Target also cause a lot of ill-will in the community by firing all the long-time Zeller's employees with seniority and hiring new ones back at minimum wage, as if they were just starting. I guess Canadian Business doesn't find that part of the story to be too relevant.
posted by Kurichina at 7:22 AM on January 22, 2016 [6 favorites]


Well, Target closing in Canada wasn't my fault, that's for sure. I was there twice a week, at least.

Interesting that they had that focus on 'Mom's List', all the basic staples, which is precisely what I went to Target for. They were great for that (in my experience, which may have been the exception), and it's what had me coming in to do all my basic top-up weekly shopping. The consolidation factor made it so handy, without the nausea of having to go to a Hamilton Wal-Mart (which, as much as I love my town, can be pretty disgusting).

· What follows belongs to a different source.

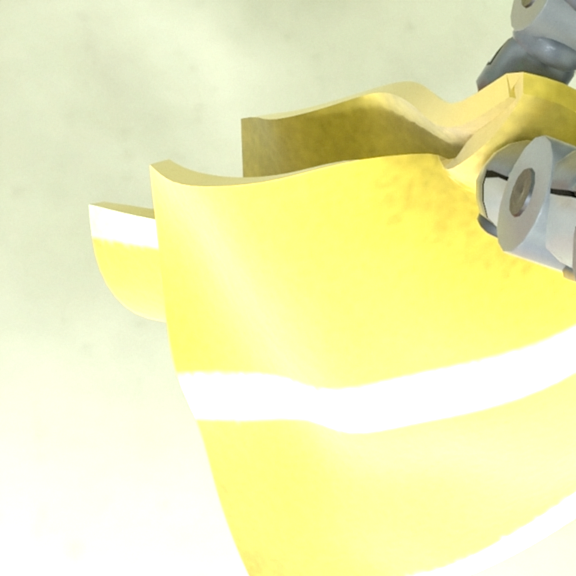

Add to that Target's home brands generally being as good or better than the national brands, and cheaper, and in a nice place to shop -- I was there all the time. When they announced their pullout, I went over and dropped a few hundred just on home brand sundries to stock in the basement. It pains me to have to open another bag of their paper towels, because that's one step closer to never having them again.

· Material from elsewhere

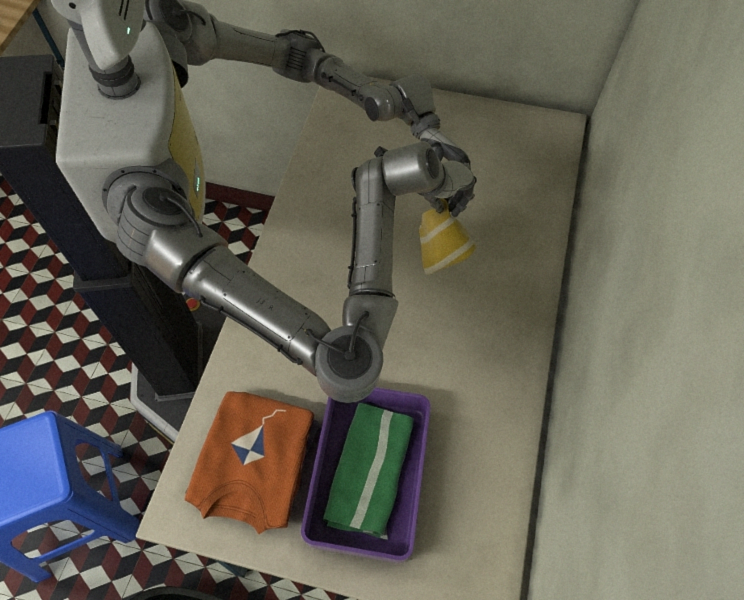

Plus, they had giant jars of almonds for super-cheap, and I lubs me some almonds.

Granted, they weren't perfect, but they were getting better. For me, they were pretty great. For all the complaining about Target Canada, I found them much, much better than the alternatives. When it closed, people raved about Wal-Mart, Zellers, and even reached back to fucking WoolCo, and I had absolutely no idea what they were talking about.

Maybe my experience was exceptional. Maybe I've spent too much time in Barton St. Wal-Mart. Whatever it is, I fucking loved Target, and I miss that place every goddamn day. It pains me to go into a Target in the States and remember what I've lost.

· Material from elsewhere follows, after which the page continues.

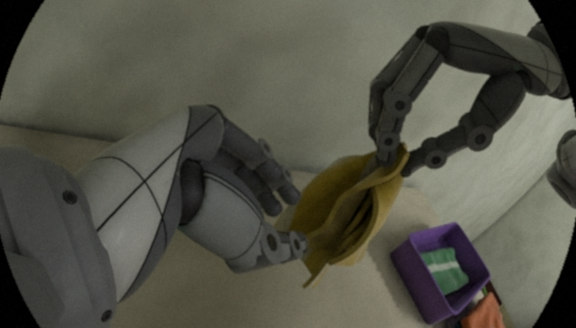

Thanks for the article -- it made a lot of sense, and it was good to get the background on all of this. From my perspective as a customer, they did a pretty good job of hiding those problems, and that's only to their workers' credit.

If they come back, I'll be right there waiting. But I doubt that will ever happen.
posted by Capt. Renault at 7:35 AM on January 22, 2016 [4 favorites]


I guess Canadian Business doesn't find that part of the story to be too relevant.

Yes, exactly. While I found this breakdown of their failure fascinating (and one that should be used as a warning to any company hoping to enter the Canadian market) the CB story is missing some pieces of the narrative: stories of the minimum wage staff cut loose by the closure, the mess the liquidation was, the further erosion of the retail landscape of the small towns they were in and the insult that their "Target Loves Canada" website was. Anything Target could do wrong they somehow managed to do it.
posted by Ashwagandha at 7:39 AM on January 22, 2016 [3 favorites]


Target is where I go when I need to buy something like a trash can. Or a mop. Or Christmas decorations. Or food storage containers.

I get all these things on Amazon at this point, frankly. And yes, I am the one that rails against Amazon and all the evil that they are and stand for, so I am a hypocrite in this regard. But I get it cheaper than Target and it's waiting for me when I get home from work, not requiring an additional stop on the way home.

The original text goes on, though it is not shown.